Archive for June, 2018
A customer had a report that read a handful of tables. He decided to write a stored procedure to return the same data as the tables. He planned to use “Set Datasource Location” to point the tables to the stored procedure, but soon realized that it wouldn’t work.
He could set the location of any ONE of the tables to the SP, but not all of them. If he tried to set the location of the second table to the same SP, Crystal would create a second instance of the SP and link it to the first, matching the links used in the original tables. I have never found a way to to set the location of several tables to a single query/view/SP.
So what is the best solution if you have to do this? Identify the table that provides the most fields to the report, and set the location of that table to the SP. That will map the largest group of fields automatically. The other tables will have to be removed and their fields added manually.
Another thing to keep in mind is that it is usually easier to change formulas than it is to delete and replace database fields on the report. So if one table is used primarily in formulas while another table provides raw fields for display, you might want to set the location of the table that provides the raw fields. Jamie Wiseman wrote an article years ago about creating reports that could be easily set to a new datasource.
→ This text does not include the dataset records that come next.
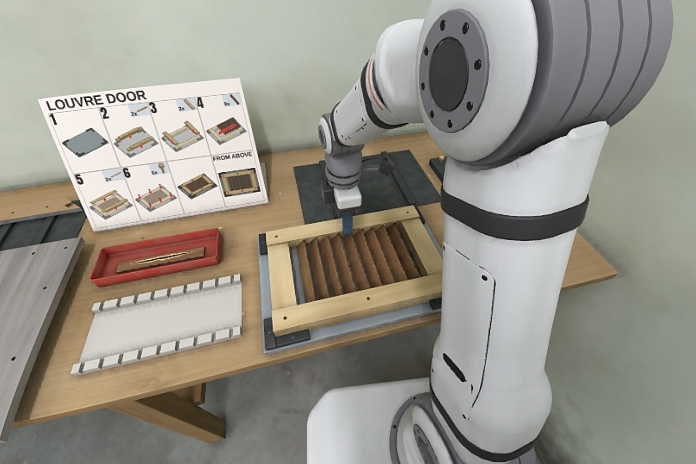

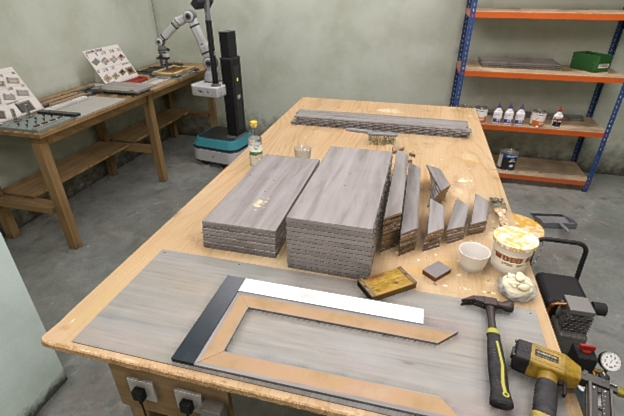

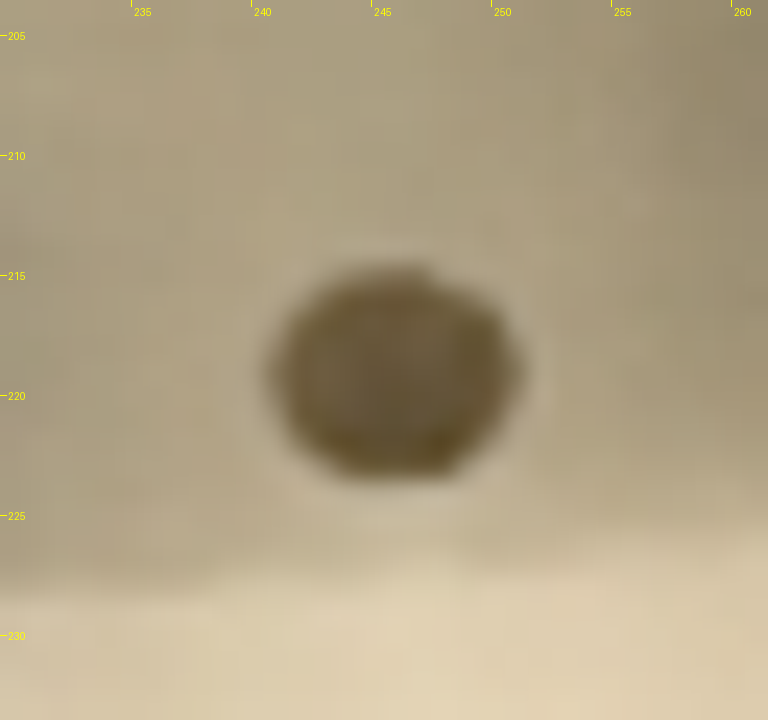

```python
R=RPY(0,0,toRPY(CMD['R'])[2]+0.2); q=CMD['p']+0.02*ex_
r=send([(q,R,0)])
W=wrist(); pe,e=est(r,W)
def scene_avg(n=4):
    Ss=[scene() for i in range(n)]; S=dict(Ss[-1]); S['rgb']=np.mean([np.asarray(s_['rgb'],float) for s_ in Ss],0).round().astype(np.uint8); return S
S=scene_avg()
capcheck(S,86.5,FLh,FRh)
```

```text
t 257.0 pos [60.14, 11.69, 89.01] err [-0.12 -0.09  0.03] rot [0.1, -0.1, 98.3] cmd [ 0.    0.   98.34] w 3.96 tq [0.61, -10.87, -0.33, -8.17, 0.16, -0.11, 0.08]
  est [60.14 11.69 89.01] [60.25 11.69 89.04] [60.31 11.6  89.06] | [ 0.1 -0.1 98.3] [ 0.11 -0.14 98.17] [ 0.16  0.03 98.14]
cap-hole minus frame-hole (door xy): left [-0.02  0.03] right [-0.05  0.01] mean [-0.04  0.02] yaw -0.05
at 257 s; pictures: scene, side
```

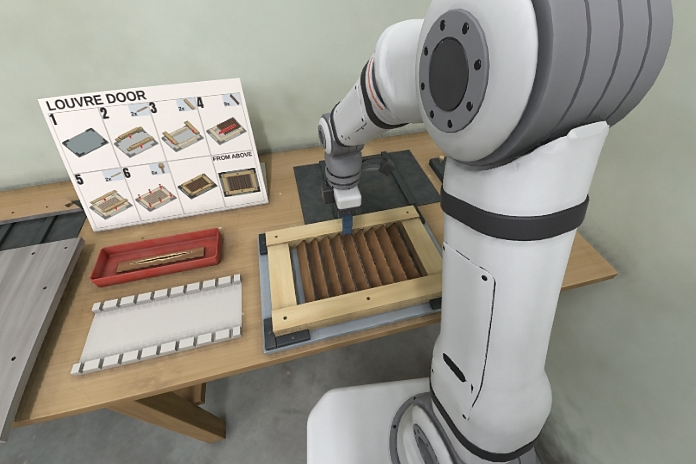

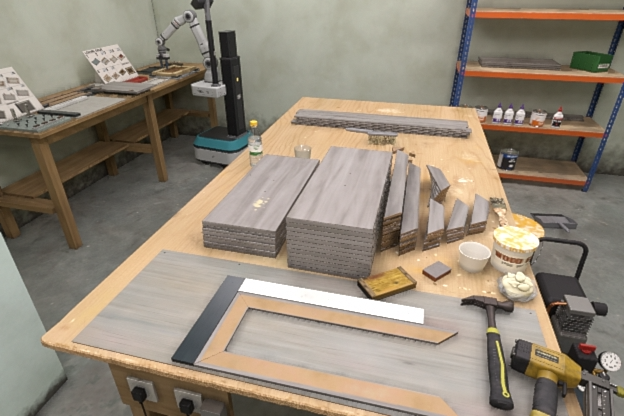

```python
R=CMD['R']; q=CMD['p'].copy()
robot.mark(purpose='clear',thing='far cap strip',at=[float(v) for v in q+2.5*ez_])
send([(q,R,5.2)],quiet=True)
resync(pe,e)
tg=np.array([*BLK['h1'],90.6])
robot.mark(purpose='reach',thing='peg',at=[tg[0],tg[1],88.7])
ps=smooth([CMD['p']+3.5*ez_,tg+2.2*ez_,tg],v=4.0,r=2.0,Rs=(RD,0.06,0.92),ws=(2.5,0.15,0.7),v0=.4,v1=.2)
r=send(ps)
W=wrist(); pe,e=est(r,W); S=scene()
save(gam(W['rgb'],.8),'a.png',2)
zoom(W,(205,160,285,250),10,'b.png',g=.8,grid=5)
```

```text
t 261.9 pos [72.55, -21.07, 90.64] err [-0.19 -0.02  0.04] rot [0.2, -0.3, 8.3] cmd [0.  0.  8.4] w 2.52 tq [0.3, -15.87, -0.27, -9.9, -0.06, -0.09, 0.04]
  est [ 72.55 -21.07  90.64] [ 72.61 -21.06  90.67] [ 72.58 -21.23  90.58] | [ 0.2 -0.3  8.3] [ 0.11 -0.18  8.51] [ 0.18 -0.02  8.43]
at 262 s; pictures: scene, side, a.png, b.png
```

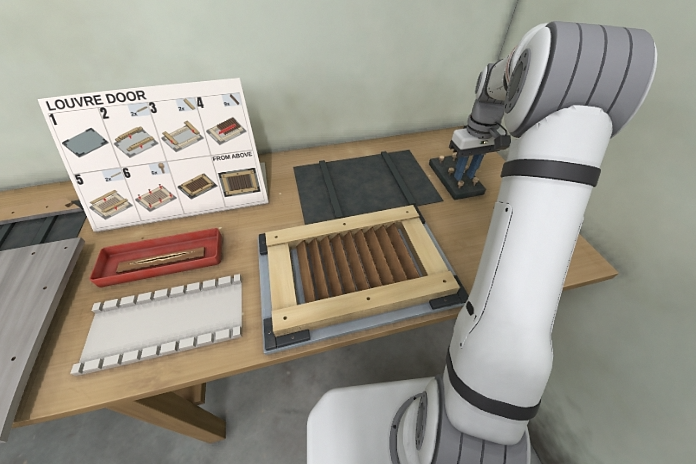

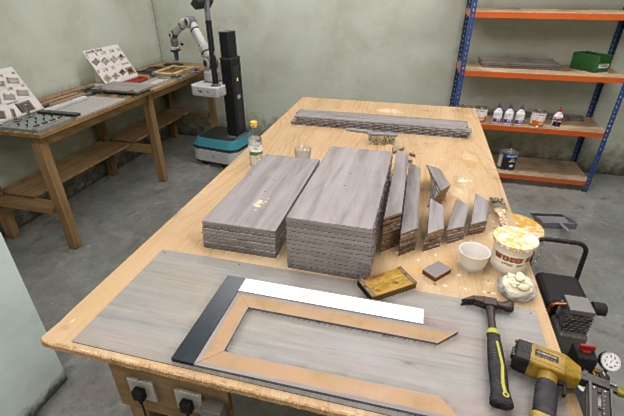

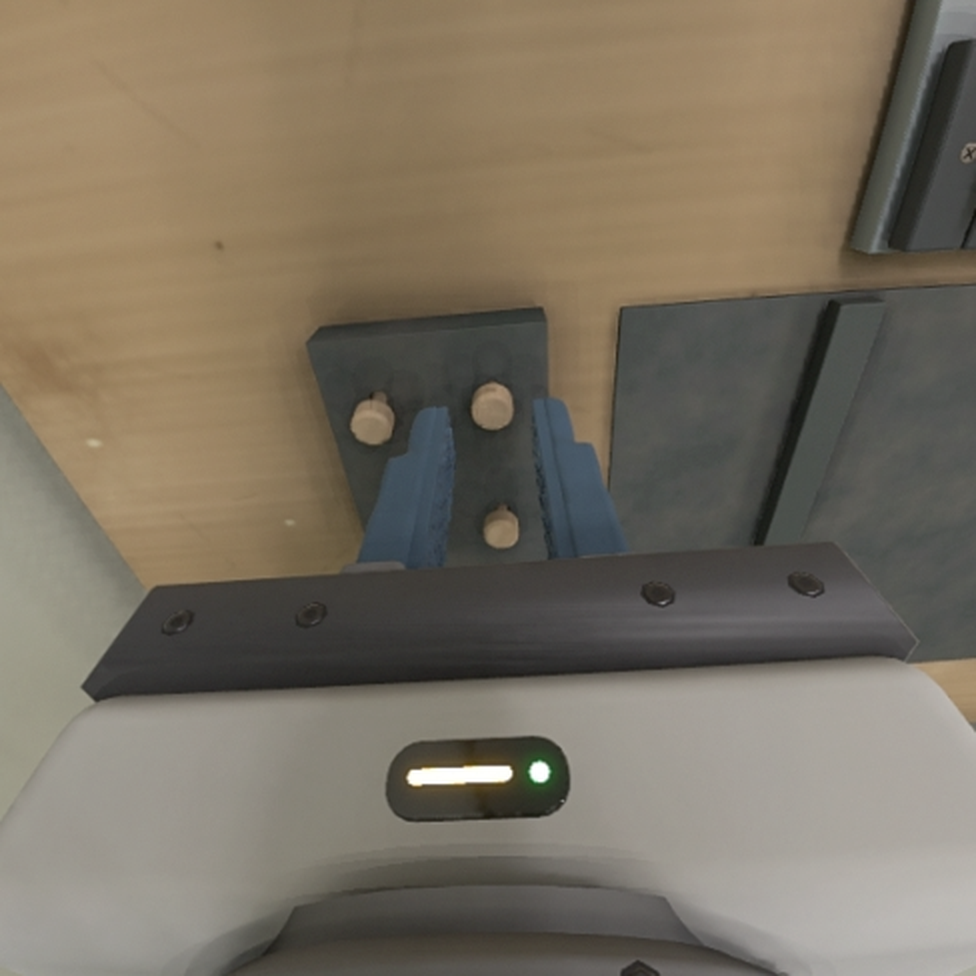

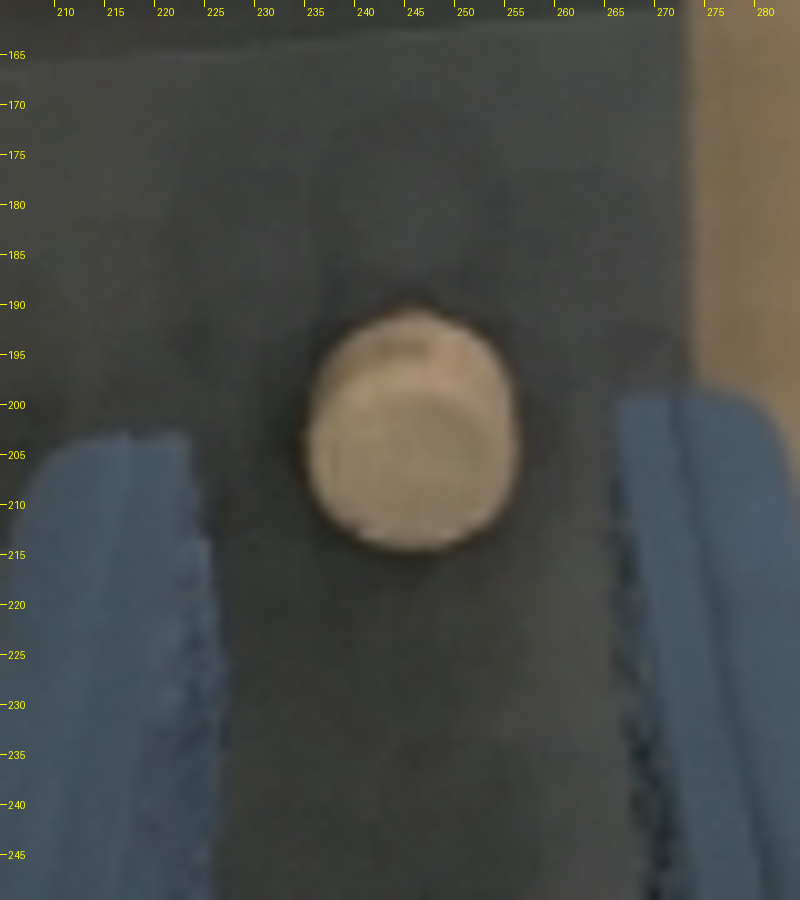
His method was to create a simple formula field for every database field used, then use those formulas for everything else in the report. I sometimes do this, and I call these “feeder” formulas. With Jamie’s method you can delete and add tables and then simply update the feeder formulas as needed.
The SAP Vancouver office celebrated the 25th anniversary of Crystal Reports last fall. They even sent me a commemorative pin as part of the celebration.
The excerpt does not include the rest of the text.